During the first full weekend of September, when the fire had grown to over 20,000 acres and was only 3% contained, one San Bernardino County resident saw the sky look like this:just like an atomic bomb exploded,
On a basic level, this makes sense: By that time, the line fires had already released more energy into the atmosphere than a dozen atomic bombs. And just as nuclear explosions create a distinctive mushroom cloud, uncontrolled wildfires can be powerful enough to create their own weather.
When wood and other vegetation burn, they produce four main compounds: carbon dioxide, smoke (which itself is a mixture of toxic elements such as carbon monoxide, methane, benzene and many others), heat and water vapour. Of these, carbon dioxide is the least relevant to local weather – while it does play a major role in the global climate, this is more due to its long lifetime rather than its immediate potency.

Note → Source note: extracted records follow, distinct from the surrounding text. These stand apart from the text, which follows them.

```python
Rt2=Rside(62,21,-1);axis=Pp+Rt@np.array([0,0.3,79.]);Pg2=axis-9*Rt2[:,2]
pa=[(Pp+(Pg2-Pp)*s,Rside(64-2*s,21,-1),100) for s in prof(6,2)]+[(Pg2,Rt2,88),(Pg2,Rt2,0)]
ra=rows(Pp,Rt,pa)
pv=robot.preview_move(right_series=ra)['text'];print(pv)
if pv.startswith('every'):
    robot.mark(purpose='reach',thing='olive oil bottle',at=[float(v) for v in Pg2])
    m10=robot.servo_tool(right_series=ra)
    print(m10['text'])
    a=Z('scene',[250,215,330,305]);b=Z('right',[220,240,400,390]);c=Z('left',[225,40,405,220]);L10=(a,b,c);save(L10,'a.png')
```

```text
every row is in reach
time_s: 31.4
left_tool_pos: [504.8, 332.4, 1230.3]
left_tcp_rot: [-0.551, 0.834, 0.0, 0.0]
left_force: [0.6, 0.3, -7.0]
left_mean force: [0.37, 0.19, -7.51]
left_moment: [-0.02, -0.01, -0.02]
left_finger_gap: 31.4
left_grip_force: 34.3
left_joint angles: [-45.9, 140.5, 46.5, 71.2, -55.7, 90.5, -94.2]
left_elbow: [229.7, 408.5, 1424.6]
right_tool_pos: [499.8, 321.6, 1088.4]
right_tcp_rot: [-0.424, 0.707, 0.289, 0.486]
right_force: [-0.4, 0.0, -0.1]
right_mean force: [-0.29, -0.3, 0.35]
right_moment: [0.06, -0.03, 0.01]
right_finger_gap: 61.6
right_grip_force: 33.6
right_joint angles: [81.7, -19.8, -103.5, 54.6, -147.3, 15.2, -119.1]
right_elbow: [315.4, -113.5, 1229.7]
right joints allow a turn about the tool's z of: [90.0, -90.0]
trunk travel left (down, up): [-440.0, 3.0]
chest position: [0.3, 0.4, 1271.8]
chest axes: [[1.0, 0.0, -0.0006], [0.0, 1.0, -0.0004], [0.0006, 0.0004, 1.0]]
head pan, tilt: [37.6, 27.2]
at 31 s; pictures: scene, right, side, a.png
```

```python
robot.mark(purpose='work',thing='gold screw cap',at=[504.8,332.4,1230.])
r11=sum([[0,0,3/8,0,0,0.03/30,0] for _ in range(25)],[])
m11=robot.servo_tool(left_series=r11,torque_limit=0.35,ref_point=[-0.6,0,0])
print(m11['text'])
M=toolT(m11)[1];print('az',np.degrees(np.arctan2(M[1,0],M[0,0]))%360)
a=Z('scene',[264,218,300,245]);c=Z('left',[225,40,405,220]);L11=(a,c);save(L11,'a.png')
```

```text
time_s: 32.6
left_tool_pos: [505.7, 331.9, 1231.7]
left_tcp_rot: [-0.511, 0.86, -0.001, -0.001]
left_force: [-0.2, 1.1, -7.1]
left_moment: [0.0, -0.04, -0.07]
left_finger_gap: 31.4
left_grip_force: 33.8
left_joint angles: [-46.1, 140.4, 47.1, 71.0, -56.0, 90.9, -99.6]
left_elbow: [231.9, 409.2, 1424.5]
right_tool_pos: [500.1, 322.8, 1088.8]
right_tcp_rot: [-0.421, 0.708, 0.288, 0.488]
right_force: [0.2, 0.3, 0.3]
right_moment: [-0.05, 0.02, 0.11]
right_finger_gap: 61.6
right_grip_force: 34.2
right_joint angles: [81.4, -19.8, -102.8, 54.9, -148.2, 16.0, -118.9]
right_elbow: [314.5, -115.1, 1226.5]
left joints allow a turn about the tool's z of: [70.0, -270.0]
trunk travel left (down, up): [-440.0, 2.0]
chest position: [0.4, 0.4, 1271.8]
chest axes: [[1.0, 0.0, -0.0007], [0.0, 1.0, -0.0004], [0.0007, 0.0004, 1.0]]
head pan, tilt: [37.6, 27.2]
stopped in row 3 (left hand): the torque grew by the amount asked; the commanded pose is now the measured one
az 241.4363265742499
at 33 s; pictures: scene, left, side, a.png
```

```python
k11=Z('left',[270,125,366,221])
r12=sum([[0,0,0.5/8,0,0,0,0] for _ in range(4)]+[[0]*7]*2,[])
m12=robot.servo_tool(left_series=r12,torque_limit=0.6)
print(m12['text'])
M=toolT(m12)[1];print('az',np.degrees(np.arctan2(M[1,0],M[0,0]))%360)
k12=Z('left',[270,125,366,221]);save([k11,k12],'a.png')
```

The most notable consequence of smoke emission is its dangerous impact on human health.
Plumes of smoke can travel hundreds or even thousands of miles with the wind. In addition, smoke aerosols block and scatter sunlight, creating the unrealistic “red sun” effect seen in frightening photos on social media; their optical properties also suppress rainfall in downwind locations, which (in the long term) can further fuel fires due to dry conditions.
Smoke from the line fire (right) and the airport fire (left) obscures the sun and turns the sky an eerie orange.
(Gina Ferrazzi/Los Angeles Times)
The next byproduct of a fire is heat – like the burner in a hot air balloon, a wildfire makes the lower layer of the atmosphere less dense and therefore rises. As the air above the fire rises, air from outside comes in to take its place, providing the fire with oxygen that helps it continue to burn.
If a fire is powerful enough, it can create a “firestorm.” This happens when all the air around the fire is directed toward the center of the fire, causing a feedback effect: more oxygen creates more intense flames, which in turn draw in even more oxygen.
These winds have a mixed effect on the fire’s ability to spread – on the one hand, gusts of wind are directed inward, which means sparks are less likely to be pushed outward. On the other hand, strong winds can catch burning embers, tossing them into unburned material, where they can cause “spot fires” many miles away from the fire line.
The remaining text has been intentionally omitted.